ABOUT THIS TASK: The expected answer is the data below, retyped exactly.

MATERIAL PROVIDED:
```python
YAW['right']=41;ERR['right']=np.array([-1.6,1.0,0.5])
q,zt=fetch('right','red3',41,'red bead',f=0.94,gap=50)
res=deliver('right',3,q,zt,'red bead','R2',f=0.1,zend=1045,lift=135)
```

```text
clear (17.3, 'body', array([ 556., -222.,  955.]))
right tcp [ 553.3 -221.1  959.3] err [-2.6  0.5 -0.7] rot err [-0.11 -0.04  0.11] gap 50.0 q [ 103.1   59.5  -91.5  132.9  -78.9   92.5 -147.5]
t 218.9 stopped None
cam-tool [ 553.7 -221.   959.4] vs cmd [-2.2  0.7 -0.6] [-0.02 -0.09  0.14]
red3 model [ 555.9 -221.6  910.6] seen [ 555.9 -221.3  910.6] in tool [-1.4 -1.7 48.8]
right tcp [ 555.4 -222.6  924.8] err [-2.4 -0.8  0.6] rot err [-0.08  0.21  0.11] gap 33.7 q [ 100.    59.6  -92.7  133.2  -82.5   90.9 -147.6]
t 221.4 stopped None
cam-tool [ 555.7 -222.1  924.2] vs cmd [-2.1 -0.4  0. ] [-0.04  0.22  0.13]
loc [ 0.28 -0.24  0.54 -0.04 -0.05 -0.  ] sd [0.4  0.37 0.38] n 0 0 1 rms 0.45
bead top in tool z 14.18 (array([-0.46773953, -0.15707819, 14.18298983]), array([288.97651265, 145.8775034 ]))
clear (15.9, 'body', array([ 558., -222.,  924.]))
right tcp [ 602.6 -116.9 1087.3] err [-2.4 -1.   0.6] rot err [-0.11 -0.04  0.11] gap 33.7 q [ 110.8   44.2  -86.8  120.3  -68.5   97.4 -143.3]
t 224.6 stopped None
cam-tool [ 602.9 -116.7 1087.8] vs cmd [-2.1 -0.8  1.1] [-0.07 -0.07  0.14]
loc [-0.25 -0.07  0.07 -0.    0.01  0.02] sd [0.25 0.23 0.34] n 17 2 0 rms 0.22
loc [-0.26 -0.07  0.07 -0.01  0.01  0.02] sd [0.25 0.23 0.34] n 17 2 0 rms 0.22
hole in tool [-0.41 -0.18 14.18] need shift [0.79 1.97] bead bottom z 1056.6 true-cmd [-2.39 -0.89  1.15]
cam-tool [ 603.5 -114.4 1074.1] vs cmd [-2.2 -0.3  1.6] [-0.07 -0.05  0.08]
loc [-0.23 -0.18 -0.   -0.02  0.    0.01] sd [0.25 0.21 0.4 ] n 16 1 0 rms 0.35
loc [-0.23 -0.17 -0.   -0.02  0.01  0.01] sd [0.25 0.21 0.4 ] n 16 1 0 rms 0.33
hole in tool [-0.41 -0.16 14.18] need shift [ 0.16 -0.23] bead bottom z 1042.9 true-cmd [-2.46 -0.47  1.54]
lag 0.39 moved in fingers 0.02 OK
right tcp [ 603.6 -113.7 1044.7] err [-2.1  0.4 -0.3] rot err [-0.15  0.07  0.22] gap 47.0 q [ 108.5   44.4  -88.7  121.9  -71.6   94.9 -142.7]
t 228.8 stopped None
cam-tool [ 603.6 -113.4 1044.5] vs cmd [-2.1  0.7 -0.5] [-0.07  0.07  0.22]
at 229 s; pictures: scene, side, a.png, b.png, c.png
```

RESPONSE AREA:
```python
YAW['right']=41;ERR['right']=np.array([-1.6,1.0,0.5])
q,zt=fetch('right','red3',41,'red bead',f=0.94,gap=50)
res=deliver('right',3,q,zt,'red bead','R2',f=0.1,zend=1045,lift=135)
```

```text
clear (17.3, 'body', array([ 556., -222.,  955.]))
right tcp [ 553.3 -221.1  959.3] err [-2.6  0.5 -0.7] rot err [-0.11 -0.04  0.11] gap 50.0 q [ 103.1   59.5  -91.5  132.9  -78.9   92.5 -147.5]
t 218.9 stopped None
cam-tool [ 553.7 -221.   959.4] vs cmd [-2.2  0.7 -0.6] [-0.02 -0.09  0.14]
red3 model [ 555.9 -221.6  910.6] seen [ 555.9 -221.3  910.6] in tool [-1.4 -1.7 48.8]
right tcp [ 555.4 -222.6  924.8] err [-2.4 -0.8  0.6] rot err [-0.08  0.21  0.11] gap 33.7 q [ 100.    59.6  -92.7  133.2  -82.5   90.9 -147.6]
t 221.4 stopped None
cam-tool [ 555.7 -222.1  924.2] vs cmd [-2.1 -0.4  0. ] [-0.04  0.22  0.13]
loc [ 0.28 -0.24  0.54 -0.04 -0.05 -0.  ] sd [0.4  0.37 0.38] n 0 0 1 rms 0.45
bead top in tool z 14.18 (array([-0.46773953, -0.15707819, 14.18298983]), array([288.97651265, 145.8775034 ]))
clear (15.9, 'body', array([ 558., -222.,  924.]))
right tcp [ 602.6 -116.9 1087.3] err [-2.4 -1.   0.6] rot err [-0.11 -0.04  0.11] gap 33.7 q [ 110.8   44.2  -86.8  120.3  -68.5   97.4 -143.3]
t 224.6 stopped None
cam-tool [ 602.9 -116.7 1087.8] vs cmd [-2.1 -0.8  1.1] [-0.07 -0.07  0.14]
loc [-0.25 -0.07  0.07 -0.    0.01  0.02] sd [0.25 0.23 0.34] n 17 2 0 rms 0.22
loc [-0.26 -0.07  0.07 -0.01  0.01  0.02] sd [0.25 0.23 0.34] n 17 2 0 rms 0.22
hole in tool [-0.41 -0.18 14.18] need shift [0.79 1.97] bead bottom z 1056.6 true-cmd [-2.39 -0.89  1.15]
cam-tool [ 603.5 -114.4 1074.1] vs cmd [-2.2 -0.3  1.6] [-0.07 -0.05  0.08]
loc [-0.23 -0.18 -0.   -0.02  0.    0.01] sd [0.25 0.21 0.4 ] n 16 1 0 rms 0.35
loc [-0.23 -0.17 -0.   -0.02  0.01  0.01] sd [0.25 0.21 0.4 ] n 16 1 0 rms 0.33
hole in tool [-0.41 -0.16 14.18] need shift [ 0.16 -0.23] bead bottom z 1042.9 true-cmd [-2.46 -0.47  1.54]
lag 0.39 moved in fingers 0.02 OK
right tcp [ 603.6 -113.7 1044.7] err [-2.1  0.4 -0.3] rot err [-0.15  0.07  0.22] gap 47.0 q [ 108.5   44.4  -88.7  121.9  -71.6   94.9 -142.7]
t 228.8 stopped None
cam-tool [ 603.6 -113.4 1044.5] vs cmd [-2.1  0.7 -0.5] [-0.07  0.07  0.22]
at 229 s; pictures: scene, side, a.png, b.png, c.png
```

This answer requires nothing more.